DEA informants lack oversight according to report

DEA informants lack oversight according to report

The Justice Department discovers lack oversight of DEA's informants.

A study conducted by the Department of Justice Inspector General discovered that the Drug Enforcement Administration is negligent towards established protocol in dealing with informants The San Diego Union-Tribune reports.

The study conducted by the Department of Justice Inspector General found that millions of dollars have been gifted away without proper verification of federal disability settlements to informants and their families. The survey was extrapolated on a review of particular case files from a San Diego office that utilized confidential informants.

The account determined sloppy execution of agency’s program in handling informants, who play an imperative role in surveillance and data gathering and arrests.  The agency had 240 long term informants on its payroll, which means those who are used for more than six consecutive years, without conducting sufficient oversight. The analysis also discovered inattentive monitoring of informants given permission to break the law in order to capture a criminal, a practice labeled as Otherwise Illegal Activity.

The Justice Department oversight said that their auditors received mixed responses regarding specifics on the policies they use to justify illegal actions. The scope of the program’s dysfunction couldn’t be determined because of a general lack of compliance from the DEA. Information requests were delayed and inspection of confidential information was prevented. Thus, reviewers had a limited perspective.

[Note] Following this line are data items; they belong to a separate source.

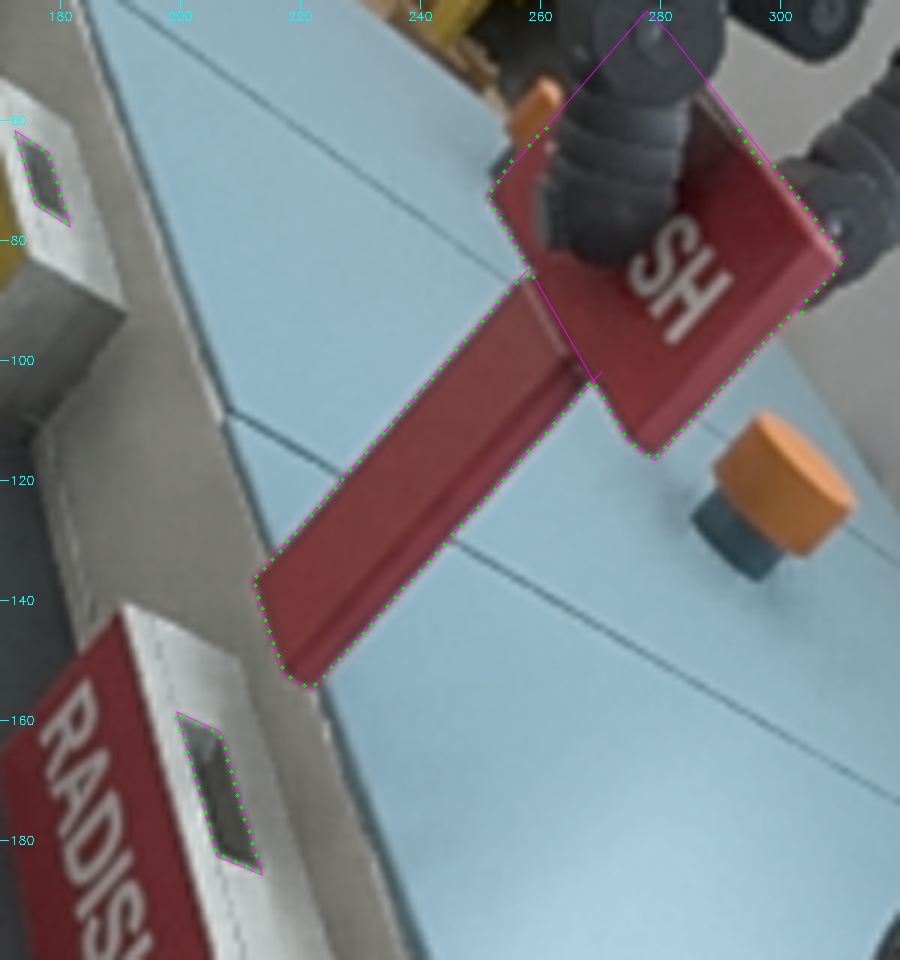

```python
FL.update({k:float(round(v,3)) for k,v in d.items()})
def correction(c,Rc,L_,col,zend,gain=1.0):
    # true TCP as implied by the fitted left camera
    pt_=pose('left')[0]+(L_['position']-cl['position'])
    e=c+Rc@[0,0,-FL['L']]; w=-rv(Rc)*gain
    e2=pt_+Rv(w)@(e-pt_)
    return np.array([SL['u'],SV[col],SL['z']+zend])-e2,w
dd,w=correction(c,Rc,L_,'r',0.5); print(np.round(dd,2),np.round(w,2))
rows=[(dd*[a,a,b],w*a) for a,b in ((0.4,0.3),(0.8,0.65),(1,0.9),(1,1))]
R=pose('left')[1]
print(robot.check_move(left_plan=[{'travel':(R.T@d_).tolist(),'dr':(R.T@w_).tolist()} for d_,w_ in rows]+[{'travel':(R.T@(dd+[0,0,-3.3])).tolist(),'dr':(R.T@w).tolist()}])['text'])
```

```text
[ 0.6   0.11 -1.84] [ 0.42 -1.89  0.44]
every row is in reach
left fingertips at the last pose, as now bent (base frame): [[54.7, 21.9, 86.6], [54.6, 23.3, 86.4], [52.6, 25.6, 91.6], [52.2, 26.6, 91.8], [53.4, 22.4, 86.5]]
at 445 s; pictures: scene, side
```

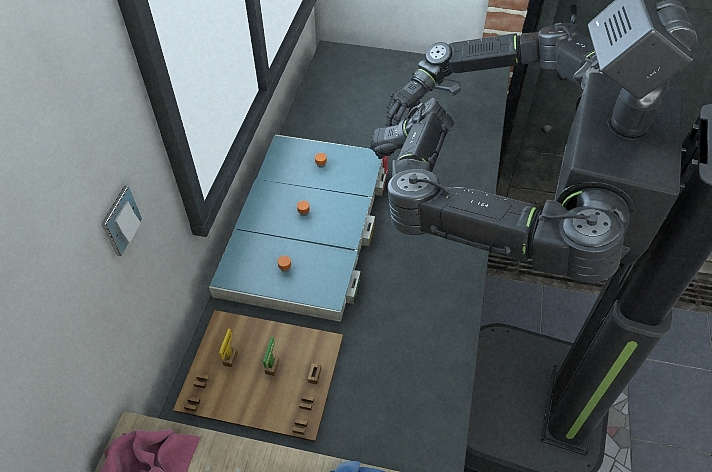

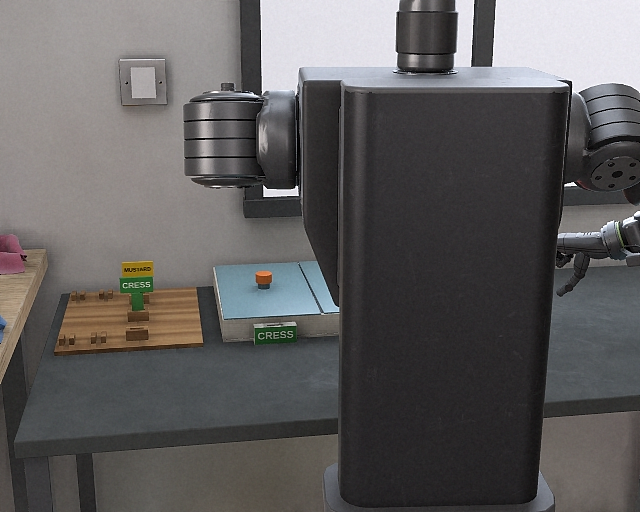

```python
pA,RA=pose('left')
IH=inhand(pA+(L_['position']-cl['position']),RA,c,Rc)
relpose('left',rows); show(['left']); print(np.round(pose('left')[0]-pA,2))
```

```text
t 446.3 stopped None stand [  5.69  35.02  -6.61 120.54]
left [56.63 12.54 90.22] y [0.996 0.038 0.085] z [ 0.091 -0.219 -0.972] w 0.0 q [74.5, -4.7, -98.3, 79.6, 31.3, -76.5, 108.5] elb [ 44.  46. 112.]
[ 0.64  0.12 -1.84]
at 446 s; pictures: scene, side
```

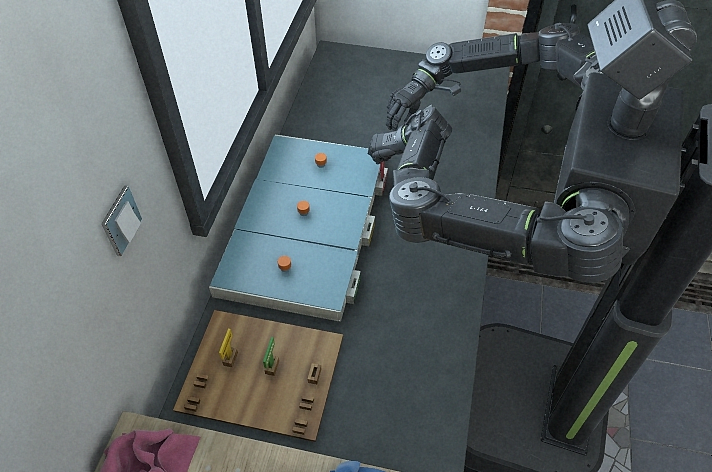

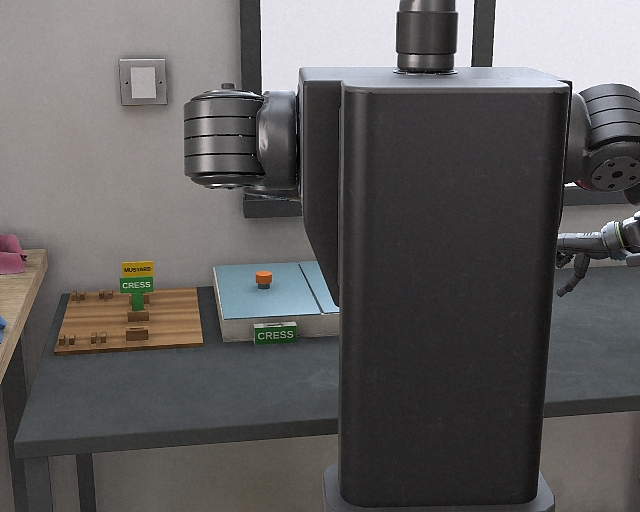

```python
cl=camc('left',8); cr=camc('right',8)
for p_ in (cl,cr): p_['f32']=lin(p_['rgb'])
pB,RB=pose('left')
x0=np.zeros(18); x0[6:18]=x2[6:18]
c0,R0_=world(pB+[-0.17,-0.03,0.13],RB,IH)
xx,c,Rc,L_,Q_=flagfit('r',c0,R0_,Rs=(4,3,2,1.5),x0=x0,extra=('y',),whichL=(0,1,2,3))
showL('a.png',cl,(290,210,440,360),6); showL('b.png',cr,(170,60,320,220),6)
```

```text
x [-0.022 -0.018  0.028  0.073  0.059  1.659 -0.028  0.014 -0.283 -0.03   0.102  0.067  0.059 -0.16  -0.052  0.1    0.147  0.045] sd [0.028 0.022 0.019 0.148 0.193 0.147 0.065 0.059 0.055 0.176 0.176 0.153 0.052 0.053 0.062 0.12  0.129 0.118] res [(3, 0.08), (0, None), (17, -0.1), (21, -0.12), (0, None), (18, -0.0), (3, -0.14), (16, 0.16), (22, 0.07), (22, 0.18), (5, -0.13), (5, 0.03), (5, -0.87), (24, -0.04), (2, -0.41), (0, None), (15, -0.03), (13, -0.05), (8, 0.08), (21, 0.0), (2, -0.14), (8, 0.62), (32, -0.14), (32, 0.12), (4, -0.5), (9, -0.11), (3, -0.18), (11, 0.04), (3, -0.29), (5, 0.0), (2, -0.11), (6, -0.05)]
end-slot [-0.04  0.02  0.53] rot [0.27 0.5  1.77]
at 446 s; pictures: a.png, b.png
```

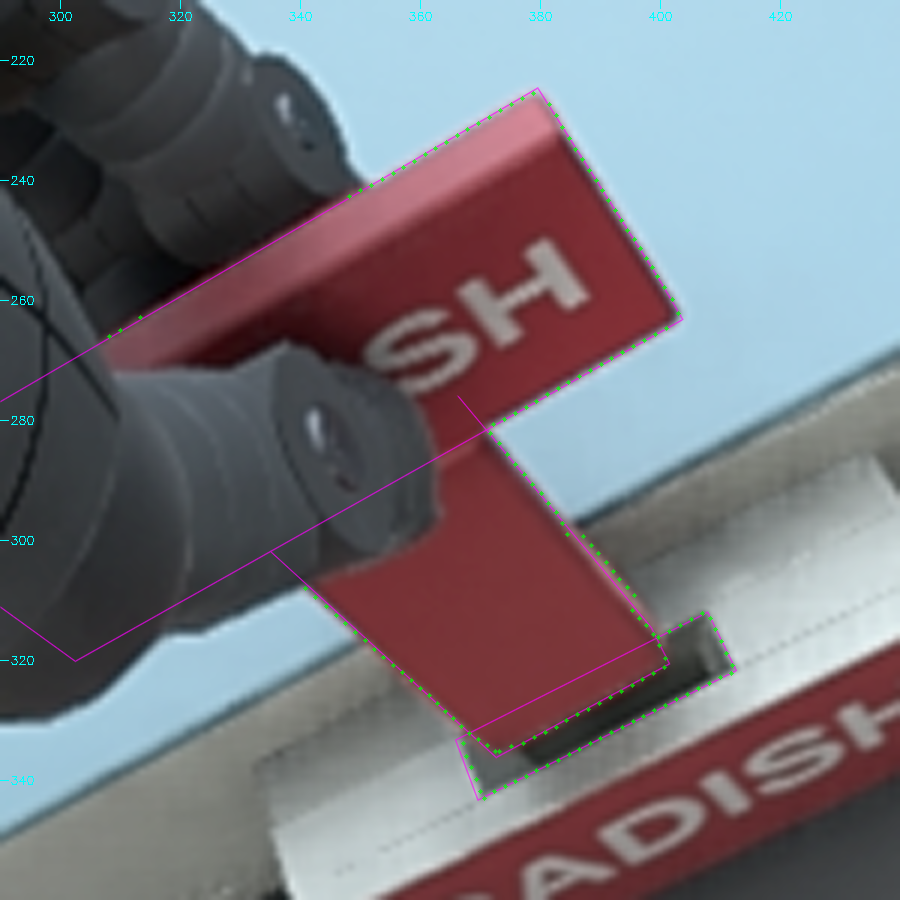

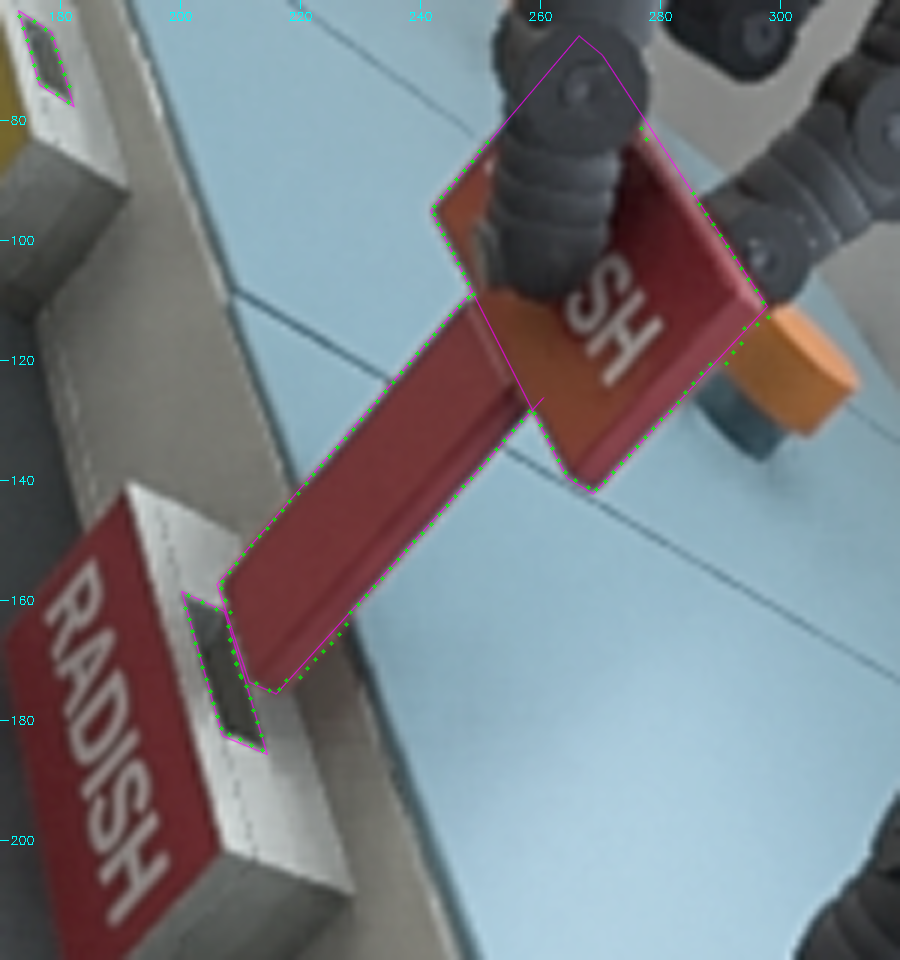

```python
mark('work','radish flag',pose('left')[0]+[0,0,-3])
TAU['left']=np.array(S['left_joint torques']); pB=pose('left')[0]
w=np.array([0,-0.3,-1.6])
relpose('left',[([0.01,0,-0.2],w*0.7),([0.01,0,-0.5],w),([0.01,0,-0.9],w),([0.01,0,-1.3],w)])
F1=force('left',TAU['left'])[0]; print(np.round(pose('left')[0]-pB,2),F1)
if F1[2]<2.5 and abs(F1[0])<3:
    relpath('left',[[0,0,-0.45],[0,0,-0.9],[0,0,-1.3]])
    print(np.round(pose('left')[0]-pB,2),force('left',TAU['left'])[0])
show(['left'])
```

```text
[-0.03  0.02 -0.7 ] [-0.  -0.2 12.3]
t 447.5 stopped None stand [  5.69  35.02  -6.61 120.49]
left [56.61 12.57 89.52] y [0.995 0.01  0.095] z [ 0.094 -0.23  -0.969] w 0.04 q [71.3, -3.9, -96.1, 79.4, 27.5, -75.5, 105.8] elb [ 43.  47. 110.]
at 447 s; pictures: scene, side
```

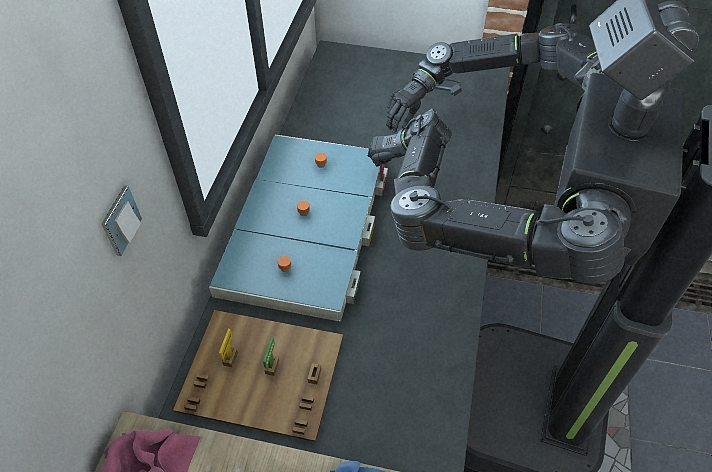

The inspection included case files from the San Diego and Chicago offices, which were targeted at random. The memorandum detailed that between 2013 and 2014, $1,034,000 were paid out in death and disability benefits to 17 informants and their dependents. But the program’s most egregious issue is mismanagement of payments by the DEA and Department of Labor. For instance, the family of an informant that was shot to death has received $1.3 million in receipts since 1989.

Other claims also didn’t have suitable approval. In one example, money was given to an informant that had been killed overseas but no witness was followed up with to substantiate it.